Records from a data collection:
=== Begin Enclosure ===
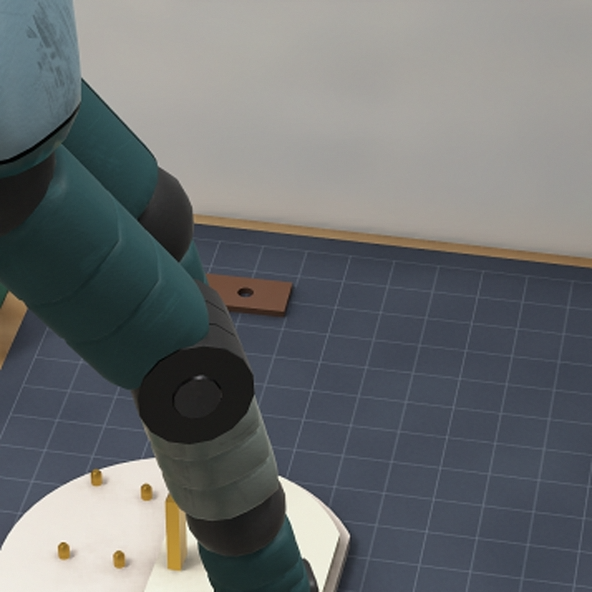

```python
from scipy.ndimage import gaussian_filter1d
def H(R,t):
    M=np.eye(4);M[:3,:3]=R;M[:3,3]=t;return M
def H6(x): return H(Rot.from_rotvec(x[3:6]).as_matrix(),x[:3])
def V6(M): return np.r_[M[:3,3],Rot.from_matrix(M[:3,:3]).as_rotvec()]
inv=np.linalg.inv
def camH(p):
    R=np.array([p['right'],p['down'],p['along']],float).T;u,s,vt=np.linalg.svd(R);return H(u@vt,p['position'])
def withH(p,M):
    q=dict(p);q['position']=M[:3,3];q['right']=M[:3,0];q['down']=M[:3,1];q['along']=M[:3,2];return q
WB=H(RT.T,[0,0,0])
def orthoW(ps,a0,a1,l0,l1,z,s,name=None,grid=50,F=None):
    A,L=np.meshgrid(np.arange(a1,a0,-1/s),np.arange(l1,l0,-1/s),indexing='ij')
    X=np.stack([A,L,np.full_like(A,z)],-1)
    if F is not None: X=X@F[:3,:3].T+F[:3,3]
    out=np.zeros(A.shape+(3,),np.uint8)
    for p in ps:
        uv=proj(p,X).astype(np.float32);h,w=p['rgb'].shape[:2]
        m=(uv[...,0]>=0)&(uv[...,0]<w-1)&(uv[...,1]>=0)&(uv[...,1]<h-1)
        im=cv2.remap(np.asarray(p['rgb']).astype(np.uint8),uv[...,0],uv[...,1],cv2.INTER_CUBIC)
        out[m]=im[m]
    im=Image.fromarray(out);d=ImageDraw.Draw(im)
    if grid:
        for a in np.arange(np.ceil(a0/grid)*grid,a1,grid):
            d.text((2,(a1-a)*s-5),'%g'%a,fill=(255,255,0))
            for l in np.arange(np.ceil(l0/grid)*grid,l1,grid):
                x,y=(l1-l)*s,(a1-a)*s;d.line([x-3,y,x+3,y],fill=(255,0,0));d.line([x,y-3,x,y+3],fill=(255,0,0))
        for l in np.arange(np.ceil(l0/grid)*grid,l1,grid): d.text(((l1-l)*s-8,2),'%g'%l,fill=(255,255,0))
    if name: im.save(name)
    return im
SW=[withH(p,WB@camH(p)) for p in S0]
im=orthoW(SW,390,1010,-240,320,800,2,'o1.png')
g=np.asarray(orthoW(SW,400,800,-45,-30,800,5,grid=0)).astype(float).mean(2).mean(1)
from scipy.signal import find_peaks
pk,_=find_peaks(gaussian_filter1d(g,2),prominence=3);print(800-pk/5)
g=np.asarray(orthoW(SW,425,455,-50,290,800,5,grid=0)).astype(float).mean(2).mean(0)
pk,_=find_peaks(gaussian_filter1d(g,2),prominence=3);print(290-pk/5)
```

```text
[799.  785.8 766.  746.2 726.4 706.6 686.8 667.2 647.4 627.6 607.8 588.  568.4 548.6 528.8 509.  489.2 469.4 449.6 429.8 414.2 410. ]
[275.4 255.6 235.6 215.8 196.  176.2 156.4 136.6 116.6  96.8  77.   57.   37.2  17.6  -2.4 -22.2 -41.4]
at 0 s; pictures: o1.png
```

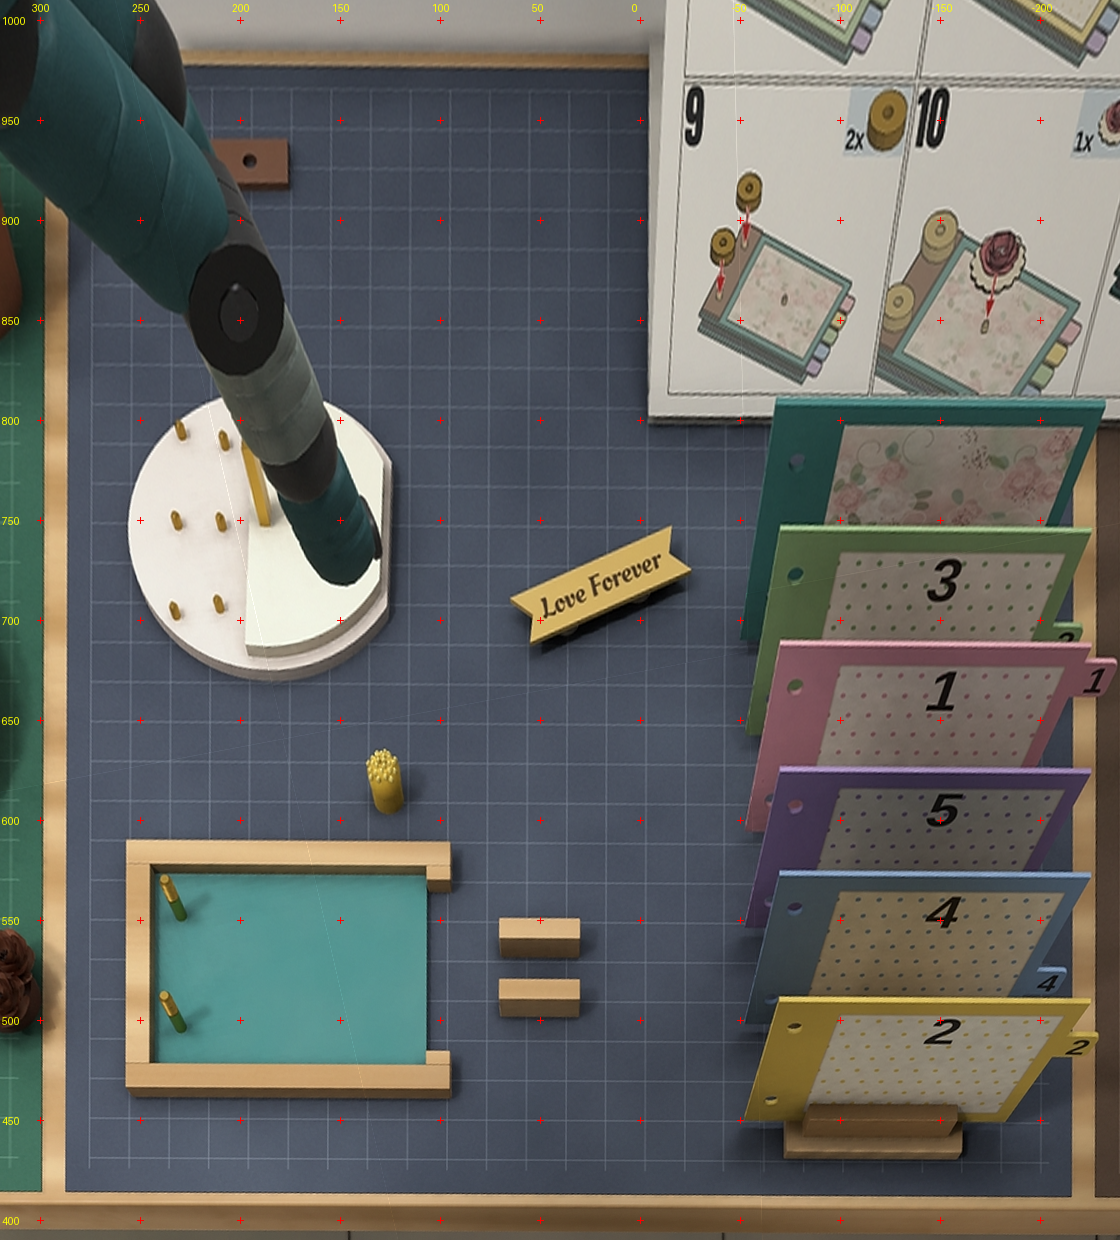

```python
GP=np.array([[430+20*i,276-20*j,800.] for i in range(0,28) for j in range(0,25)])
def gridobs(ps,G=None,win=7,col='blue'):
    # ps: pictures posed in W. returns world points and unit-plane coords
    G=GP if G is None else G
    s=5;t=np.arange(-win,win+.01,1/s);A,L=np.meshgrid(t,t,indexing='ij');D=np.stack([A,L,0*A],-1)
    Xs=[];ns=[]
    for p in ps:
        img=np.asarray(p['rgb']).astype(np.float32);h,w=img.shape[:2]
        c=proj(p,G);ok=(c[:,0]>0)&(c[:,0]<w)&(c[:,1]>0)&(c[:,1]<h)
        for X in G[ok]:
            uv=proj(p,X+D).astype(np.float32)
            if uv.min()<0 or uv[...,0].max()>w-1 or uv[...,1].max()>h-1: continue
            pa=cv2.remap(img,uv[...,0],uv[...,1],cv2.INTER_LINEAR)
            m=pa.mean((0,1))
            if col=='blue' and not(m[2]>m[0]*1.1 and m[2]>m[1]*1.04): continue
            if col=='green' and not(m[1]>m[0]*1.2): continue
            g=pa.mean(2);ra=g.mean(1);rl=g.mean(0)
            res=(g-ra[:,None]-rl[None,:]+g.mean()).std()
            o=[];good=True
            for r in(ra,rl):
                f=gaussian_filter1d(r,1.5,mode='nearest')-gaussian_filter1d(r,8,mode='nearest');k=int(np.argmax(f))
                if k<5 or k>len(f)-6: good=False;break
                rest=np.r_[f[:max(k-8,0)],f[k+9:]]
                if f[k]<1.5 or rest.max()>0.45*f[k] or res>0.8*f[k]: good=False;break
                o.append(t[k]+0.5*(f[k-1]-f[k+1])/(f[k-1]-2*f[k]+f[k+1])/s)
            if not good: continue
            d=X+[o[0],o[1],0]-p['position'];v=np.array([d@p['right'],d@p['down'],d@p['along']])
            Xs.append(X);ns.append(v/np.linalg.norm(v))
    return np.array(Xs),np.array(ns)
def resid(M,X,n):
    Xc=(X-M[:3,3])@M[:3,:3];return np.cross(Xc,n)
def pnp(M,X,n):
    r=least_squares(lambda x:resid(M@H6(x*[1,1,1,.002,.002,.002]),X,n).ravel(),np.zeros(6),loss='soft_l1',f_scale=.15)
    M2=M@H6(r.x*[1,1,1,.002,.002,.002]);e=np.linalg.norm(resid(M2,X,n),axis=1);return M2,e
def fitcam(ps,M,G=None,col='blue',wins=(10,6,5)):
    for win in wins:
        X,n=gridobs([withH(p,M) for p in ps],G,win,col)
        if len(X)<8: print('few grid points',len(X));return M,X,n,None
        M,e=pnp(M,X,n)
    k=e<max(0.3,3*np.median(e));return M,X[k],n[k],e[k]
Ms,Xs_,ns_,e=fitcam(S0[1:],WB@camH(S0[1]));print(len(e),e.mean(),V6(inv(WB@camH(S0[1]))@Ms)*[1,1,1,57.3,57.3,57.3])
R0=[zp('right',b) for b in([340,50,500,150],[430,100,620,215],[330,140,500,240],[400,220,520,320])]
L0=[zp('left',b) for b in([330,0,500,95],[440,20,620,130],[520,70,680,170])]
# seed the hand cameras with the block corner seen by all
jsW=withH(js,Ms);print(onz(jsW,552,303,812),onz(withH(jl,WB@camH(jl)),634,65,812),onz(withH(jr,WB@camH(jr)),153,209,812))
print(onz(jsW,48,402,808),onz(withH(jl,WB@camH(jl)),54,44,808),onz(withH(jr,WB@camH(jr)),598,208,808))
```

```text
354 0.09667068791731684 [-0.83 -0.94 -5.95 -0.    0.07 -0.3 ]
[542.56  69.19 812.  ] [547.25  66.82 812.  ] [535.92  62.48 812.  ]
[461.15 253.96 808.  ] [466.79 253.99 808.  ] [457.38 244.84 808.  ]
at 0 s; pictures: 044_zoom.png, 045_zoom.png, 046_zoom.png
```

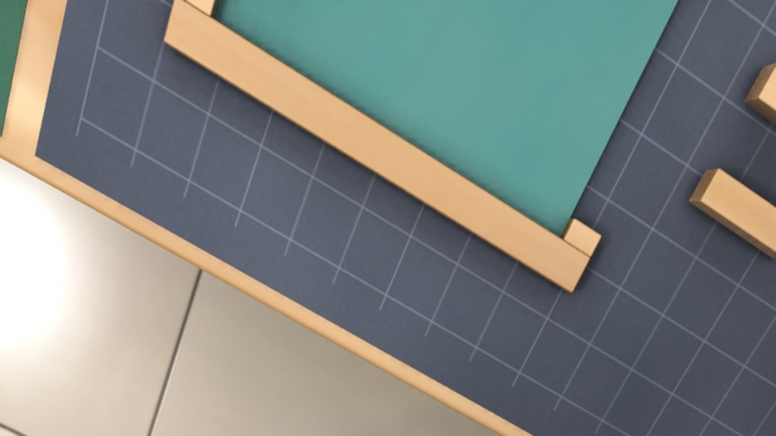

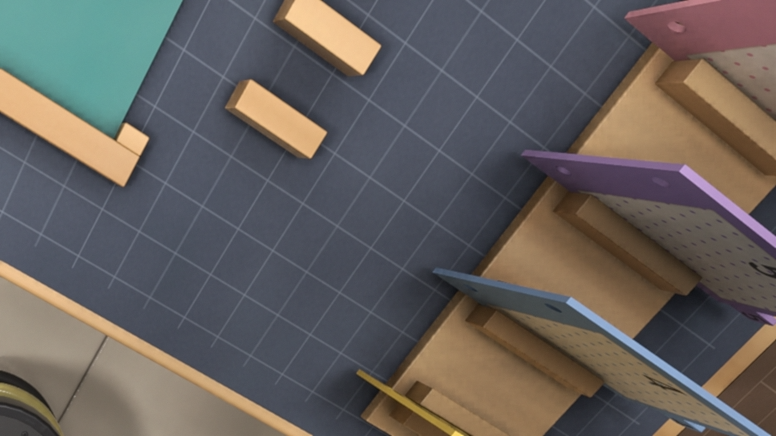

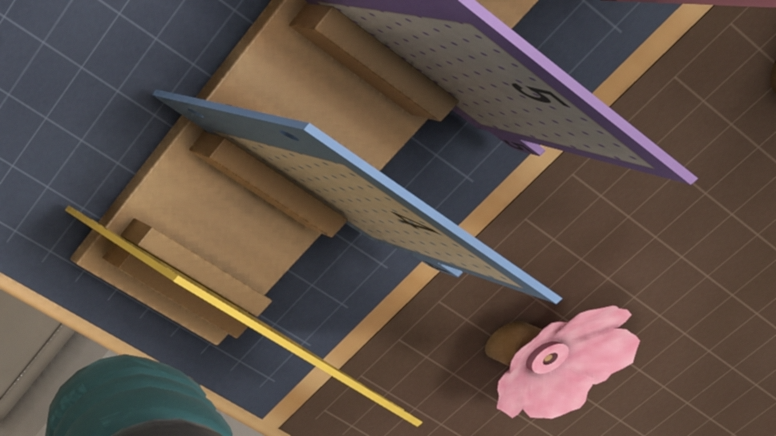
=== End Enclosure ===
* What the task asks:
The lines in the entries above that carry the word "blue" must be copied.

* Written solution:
def gridobs(ps,G=None,win=7,col='blue'):
            if col=='blue' and not(m[2]>m[0]*1.1 and m[2]>m[1]*1.04): continue
def fitcam(ps,M,G=None,col='blue',wins=(10,6,5)):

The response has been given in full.